The leading companies and industries 

When it comes to ESG performance, the top 25 companies in CSE’s research are also among the most profitable in their sectors. These include General Mills, Prologis and Prudential Financial, which led the pack in the 10 sectors that came out on top: beverage and food consumer products, health and life insurance, and real estate.

A number of industries trailed behind, including diversified financials, food production, property and casual insurance, metals, and petroleum refining/energy. The leaders in these sectors were American Express, Alcoa, Marathon Petroleum, Newmont, Tyson Foods, AIG and Dominion Energy.

The other sector leaders were: Colgate-Palmolive, Lockheed Martin, S&P Global, Microsoft, Nike, Nvidia, Hilton Worldwide Holdings, Stanley Black & Decker, Starbucks, Truist Financial, Ford Motor, UPS, Edwards Lifesciences, 3M, Target, Cisco Systems, Jacobs Engineering Group, Walt Disney, eBay, Cigna and Regeneron Pharmaceuticals.

The standout ESG practices among leaders

All of the top performers had these three aspects in common, according to CSE. They averaged high consolidated ESG ratings, as demonstrated by MSCI, CDP, Sustainalytics and S&P Global. They used ESG-related standards — of which GRI, SASB and TCFD are good examples — and they incorporated stakeholder concerns and preferences into their strategies and reports. Finally, their ESG reporting was comprehensive, and they committed to ambitious medium- and long-term quantitative goals. Some 86 percent of top performers have published an accessible, independent sustainability or ESG report.

While adherents of ESG are finding that their businesses benefit in multiple ways, these firms are also looking at the growing investor trend that prioritizes companies with high ESG rankings. Global ESG assets are expected to hit $50 trillion by 2025.

A big push for decarbonization goals, less for transparency

CSE found that 29 percent of the surveyed companies had committed to decarbonization and 50 percent had set net-zero goals. But a lack of transparency in how companies planned to achieve those goals threatens to erode credibility in such ambitious targets.

Avlonas offered a clear recommendation for companies that want to lead in the ESG space: Report progress on climate action annually via the Science-Based Targets initiative, which encourages companies to set long-term targets in line with the latest climate science.

“Right now the Science-Based Targets are the best tool through which companies can demonstrate that they are truly committed to reducing their greenhouse gas emissions and becoming net zero,” he told 3p.

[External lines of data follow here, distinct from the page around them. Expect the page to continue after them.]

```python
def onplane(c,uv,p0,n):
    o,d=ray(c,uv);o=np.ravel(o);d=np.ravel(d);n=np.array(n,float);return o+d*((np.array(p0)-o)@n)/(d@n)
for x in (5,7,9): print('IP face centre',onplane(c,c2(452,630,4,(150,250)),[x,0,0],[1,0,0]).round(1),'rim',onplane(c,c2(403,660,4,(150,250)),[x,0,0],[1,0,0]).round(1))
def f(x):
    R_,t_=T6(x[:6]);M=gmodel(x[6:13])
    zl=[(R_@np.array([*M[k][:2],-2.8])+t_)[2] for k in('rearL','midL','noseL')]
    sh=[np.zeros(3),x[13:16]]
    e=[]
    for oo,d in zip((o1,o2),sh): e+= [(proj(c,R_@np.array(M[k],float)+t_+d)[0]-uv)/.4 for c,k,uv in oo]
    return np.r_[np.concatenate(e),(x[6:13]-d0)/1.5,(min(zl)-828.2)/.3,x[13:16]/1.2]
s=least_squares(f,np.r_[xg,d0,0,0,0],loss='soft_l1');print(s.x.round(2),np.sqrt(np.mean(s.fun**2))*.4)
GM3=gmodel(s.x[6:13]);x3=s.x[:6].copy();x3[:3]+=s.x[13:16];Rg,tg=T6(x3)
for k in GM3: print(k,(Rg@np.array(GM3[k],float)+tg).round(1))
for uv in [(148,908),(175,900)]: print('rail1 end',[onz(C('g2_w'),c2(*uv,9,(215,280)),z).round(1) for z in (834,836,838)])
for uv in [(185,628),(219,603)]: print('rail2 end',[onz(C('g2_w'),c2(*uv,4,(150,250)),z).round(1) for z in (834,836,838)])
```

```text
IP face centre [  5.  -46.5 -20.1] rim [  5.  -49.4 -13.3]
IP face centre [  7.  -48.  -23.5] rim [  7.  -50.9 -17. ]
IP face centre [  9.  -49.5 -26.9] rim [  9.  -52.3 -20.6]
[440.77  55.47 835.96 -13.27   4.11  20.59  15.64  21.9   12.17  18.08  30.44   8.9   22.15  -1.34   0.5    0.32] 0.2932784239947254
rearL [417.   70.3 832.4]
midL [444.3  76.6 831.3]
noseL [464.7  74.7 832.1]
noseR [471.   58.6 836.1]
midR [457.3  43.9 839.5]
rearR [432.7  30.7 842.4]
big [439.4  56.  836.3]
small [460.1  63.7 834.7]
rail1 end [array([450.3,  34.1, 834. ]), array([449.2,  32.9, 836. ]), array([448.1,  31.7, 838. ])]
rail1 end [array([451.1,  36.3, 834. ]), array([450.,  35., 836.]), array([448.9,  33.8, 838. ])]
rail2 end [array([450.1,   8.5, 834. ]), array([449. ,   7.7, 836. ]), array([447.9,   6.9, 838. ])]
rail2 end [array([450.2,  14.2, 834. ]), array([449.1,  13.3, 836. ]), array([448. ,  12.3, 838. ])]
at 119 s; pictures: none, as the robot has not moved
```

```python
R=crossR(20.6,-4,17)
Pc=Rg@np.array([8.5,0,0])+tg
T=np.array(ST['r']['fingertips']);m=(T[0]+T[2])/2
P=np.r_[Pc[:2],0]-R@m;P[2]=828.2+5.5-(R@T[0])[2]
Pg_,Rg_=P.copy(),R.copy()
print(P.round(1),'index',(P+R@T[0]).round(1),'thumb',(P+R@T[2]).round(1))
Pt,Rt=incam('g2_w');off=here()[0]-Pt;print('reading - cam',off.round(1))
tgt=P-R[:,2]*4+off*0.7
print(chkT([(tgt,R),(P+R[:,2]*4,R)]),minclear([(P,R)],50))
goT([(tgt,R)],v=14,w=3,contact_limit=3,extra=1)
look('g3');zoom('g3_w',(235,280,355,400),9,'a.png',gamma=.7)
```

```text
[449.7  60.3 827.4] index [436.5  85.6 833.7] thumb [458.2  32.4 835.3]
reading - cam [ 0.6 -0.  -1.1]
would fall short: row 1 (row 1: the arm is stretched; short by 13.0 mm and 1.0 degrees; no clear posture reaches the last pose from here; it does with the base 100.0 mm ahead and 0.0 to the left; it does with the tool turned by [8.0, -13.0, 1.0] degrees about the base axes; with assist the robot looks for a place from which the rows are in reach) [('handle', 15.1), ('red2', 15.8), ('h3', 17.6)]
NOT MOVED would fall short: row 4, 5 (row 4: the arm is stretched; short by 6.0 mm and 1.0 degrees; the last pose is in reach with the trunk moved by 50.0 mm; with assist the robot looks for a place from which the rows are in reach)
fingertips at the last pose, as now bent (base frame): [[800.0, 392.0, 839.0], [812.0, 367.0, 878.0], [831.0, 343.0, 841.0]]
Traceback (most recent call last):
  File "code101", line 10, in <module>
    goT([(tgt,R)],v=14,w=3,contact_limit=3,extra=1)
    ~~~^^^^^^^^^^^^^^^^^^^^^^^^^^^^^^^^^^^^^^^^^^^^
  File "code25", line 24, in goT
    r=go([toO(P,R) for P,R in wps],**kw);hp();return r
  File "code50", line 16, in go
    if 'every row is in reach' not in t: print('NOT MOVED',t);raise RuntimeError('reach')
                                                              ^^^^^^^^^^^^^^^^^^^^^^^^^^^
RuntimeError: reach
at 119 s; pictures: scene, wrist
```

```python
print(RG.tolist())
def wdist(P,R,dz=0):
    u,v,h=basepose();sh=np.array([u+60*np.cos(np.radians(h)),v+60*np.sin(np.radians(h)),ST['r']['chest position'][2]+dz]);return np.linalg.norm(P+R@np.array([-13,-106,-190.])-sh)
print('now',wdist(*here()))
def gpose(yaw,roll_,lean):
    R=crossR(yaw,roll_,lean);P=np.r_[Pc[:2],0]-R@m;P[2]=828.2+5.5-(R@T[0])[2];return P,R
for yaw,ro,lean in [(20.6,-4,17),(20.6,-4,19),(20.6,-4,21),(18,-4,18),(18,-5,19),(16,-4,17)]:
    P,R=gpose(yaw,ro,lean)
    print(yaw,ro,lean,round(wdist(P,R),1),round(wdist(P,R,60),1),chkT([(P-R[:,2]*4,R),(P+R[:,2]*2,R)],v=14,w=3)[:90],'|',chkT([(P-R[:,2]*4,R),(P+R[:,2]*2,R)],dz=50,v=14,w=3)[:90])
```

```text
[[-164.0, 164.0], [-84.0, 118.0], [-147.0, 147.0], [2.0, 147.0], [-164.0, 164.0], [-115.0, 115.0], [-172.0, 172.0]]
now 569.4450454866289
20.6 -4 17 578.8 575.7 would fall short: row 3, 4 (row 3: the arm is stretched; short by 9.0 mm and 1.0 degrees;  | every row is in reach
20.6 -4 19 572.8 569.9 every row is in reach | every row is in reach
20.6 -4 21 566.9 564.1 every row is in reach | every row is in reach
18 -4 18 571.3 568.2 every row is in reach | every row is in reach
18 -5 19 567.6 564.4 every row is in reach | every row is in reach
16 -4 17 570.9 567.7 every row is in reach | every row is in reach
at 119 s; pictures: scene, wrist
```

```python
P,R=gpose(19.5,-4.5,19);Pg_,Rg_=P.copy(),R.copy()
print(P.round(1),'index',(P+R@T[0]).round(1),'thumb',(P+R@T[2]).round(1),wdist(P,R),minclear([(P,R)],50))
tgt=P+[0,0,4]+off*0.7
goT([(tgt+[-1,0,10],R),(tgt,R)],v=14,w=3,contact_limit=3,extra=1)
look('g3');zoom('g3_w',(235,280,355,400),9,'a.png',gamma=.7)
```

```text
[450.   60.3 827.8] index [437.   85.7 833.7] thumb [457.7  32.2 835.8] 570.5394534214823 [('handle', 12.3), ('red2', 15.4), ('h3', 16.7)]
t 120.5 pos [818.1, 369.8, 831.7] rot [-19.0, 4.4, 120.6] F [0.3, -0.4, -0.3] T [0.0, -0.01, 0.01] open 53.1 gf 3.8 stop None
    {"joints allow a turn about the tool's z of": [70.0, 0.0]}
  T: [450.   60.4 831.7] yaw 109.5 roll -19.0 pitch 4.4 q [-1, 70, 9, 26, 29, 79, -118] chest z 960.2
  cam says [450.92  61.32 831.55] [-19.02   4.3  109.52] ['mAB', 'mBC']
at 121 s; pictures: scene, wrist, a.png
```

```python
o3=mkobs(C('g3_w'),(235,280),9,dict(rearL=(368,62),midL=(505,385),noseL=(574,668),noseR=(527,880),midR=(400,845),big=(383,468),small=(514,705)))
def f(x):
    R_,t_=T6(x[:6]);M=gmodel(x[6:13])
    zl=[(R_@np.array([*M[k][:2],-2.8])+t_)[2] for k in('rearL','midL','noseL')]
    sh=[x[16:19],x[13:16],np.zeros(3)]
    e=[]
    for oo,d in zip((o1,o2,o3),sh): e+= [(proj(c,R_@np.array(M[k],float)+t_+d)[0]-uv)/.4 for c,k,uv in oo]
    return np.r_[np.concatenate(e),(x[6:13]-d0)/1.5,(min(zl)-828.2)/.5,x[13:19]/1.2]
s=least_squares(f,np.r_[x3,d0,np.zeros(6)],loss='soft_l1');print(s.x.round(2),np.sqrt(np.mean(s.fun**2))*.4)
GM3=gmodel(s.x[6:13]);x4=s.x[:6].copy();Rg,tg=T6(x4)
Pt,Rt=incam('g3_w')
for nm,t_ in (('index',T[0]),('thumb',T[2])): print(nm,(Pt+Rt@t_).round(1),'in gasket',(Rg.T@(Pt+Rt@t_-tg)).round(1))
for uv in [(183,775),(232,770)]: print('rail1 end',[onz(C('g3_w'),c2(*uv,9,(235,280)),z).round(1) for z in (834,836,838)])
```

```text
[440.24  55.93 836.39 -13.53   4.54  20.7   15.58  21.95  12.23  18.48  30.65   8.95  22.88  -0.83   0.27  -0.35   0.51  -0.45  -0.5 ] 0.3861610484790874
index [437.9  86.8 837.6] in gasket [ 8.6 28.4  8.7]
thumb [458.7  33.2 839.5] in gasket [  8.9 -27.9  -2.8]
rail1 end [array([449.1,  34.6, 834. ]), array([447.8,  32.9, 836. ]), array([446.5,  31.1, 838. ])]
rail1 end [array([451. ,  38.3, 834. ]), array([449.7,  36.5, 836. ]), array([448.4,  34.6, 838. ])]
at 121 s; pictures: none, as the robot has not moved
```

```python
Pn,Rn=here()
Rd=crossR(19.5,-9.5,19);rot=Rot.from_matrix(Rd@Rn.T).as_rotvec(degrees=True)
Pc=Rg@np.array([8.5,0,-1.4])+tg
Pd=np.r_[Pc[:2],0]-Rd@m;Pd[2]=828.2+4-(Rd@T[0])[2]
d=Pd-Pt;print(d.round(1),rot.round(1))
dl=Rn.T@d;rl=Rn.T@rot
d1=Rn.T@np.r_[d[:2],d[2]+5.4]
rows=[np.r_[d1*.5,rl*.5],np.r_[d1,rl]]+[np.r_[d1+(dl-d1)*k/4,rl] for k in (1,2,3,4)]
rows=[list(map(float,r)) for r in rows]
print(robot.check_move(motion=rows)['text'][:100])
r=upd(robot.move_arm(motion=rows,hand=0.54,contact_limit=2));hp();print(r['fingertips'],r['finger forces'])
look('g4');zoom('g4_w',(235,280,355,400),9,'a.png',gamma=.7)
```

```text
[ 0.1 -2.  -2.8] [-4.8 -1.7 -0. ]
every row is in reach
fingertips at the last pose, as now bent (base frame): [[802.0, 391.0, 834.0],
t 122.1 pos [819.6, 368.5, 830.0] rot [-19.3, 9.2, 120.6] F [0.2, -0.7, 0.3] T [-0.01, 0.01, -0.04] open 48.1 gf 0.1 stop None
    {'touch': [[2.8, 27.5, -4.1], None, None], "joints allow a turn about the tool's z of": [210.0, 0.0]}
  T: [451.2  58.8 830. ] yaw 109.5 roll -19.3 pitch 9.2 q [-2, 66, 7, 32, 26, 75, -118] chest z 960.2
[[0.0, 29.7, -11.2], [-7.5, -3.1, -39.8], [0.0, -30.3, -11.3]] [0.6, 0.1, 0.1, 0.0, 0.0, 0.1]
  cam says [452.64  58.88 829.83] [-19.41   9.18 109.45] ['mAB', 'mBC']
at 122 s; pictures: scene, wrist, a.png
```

Third-party assurance makes a difference

CSE’s research also found that only 30 percent of companies used third-party assurance for their ESG reporting. So while there might be transparency of data, there is no external verification.

“We get two main reasons from sustainability professionals about why this number is low,” Avlonas explained. "The first is a lack of understanding of the importance of external assurance from C-suite executives. The second is the unjustified high fee from the Big Four accounting firms.”

However, “investing in third-party assurance does provide more points in ESG rankings and enhances credibility,” he added.

While there may always be some skepticism around ESG, the initiative’s momentum seems unlikely to abate. What’s clear, Avlonas concluded, is that doing business in a more sustainable way is increasingly synonymous with doing good business overall.

“Companies we have seen that have not taken ESG seriously face some kind of risk in terms of branding, investors’ preference or in transforming at a time when business models need to be sustainable, he said. "Overall, we believe that doing 'business as usual' is no longer a valid option.”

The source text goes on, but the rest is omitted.